Wednesday, February 17, 2010

The United States offered substantial political assurances that the agreement would be fulfilled

What is a substantial political assurance?

We have the text of a letter to the IAEA from the parties directly involved in the fuel swap deal: Russia, whose job would be to produce 20% enriched uranium; France, who would fabricate fuel plates; and the United States which would upgrade Iran's research reactor and probably have some role in the financing of the deal.
The United States offered substantial political assurances that the agreement would be fulfilled.
Seriously. What does that even mean? What could it possibly mean?

My best guess, and I’m dumbfounded while guessing, is that Barack Obama himself privately gave his word that he’d try to make sure the West honored the agreement. I don’t know how to express how meaningless “substantial political assurances” must appear to Iran. Because worse than if they hadn’t been given, they are insulting. This really feels like a “trade gold for candy with children” situation.

1) Bushehr has not been fulfilled, and the US is not more trustworthy than Russia.

2) The only reason it makes sense that Iran’s uranium has to be removed from the country instead of sealed by the IAEA in Iran is if the US does not plan on delivering the fuel, or at least considers that an important contingency.

3) The idea that the terms of the deal cannot be further negotiated detracts from the credibility of the West.

Iran says its willing to do a swap, if a swap would actually happen, and Iran would actually get fuel. The deal is structured to at least give the US the option of withholding fuel unless Iran makes further concessions. Why must it be structured that way?

At the end of October, the US could, and if it wanted a swap should, have ordered production of fuel plates to start.
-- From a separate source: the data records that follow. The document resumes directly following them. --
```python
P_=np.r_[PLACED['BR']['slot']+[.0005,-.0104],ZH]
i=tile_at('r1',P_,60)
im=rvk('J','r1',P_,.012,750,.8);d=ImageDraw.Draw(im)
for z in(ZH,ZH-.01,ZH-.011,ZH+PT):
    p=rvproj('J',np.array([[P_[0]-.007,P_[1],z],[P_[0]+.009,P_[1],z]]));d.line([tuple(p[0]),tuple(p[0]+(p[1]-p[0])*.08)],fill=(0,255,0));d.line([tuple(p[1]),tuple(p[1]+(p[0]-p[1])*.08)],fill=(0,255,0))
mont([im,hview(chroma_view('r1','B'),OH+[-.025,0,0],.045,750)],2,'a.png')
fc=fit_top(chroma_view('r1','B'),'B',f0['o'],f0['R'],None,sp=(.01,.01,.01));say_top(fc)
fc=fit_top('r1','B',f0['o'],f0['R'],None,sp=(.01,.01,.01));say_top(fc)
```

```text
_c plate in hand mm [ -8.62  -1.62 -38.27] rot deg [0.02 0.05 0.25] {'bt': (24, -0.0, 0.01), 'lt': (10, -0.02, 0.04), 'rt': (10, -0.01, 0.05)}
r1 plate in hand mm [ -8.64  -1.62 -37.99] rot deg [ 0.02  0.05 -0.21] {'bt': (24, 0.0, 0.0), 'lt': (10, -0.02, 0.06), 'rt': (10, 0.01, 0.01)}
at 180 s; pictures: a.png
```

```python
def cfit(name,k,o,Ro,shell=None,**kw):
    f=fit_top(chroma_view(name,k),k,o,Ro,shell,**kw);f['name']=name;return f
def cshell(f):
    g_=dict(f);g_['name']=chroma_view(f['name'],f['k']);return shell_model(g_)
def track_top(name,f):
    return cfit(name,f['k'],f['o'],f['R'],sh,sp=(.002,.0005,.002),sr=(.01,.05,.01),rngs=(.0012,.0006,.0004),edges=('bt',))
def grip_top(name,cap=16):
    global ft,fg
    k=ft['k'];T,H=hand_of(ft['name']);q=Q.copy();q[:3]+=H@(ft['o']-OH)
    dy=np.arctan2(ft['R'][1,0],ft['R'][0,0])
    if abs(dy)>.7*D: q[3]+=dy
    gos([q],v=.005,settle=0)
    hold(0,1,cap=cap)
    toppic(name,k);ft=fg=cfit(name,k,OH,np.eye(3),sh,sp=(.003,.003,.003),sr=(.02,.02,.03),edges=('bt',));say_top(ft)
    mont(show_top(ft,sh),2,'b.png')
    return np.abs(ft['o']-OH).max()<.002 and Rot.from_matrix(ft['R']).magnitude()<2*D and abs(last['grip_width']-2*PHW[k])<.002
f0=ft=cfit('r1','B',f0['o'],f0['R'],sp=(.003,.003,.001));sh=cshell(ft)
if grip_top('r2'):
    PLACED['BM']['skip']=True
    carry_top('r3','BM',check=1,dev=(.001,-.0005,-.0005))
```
By now, three months later, enough fuel would be ready that Iran could have made the trade, secure that there is no funny business involved, in early February and Iran’s LEU would, by today, be gone.

The unescapable conclusion is that what could be a simple swap deal is complicated by the US ambition (which might as well be openly stated) of using the fuel to pressure Iran into making further concessions on its nuclear program, and giving up any military nuclear capability.

It is time to move past that. Iran is certainly not giving up enrichment and also probably will not subject the size of its uranium stock or pace of uranium production to limits set by the US in exchange for reactor fuel.

Or not. The US does not have to accept an Iranian military nuclear capability today, even though by today it is a reality. Four years from now, the US will be willing to offer a far more complete nuclear capability than it is willing to offer today. Imagine the limits Iran would have accepted on its nuclear program four years ago. A cap on its domestic uranium stock of 500 kilograms of 3.5 LEU and nothing higher and fewer than four thousand operational centrifuges could have been agreed easily at that time and Iran would probably be implementing and have ratified the additional protocols by now. A deal like that is far more than the Iranians were asking for at the time. Oh, also Iran would be making intense efforts to stabilize Iraq and Afghanistan in concert with the US by now.

The US instead has moved, sometimes ambivalently, down the road of increased hostility with Iran. Israel has benefited because the principle that countries that do not accept Israel's legitimacy and support parties that share that non-acceptance are economically punished has been maintained. I can't see how the US has benefited, or will benefit from continuing the current path.

1 comment:

Anonymous said...

"Do you think you are dealing with a 4-year-old child to whom you can give some walnuts and chocolates and get gold from him?"

President Ahmadinejad, May 2006, responding to the West's nuclear "offers."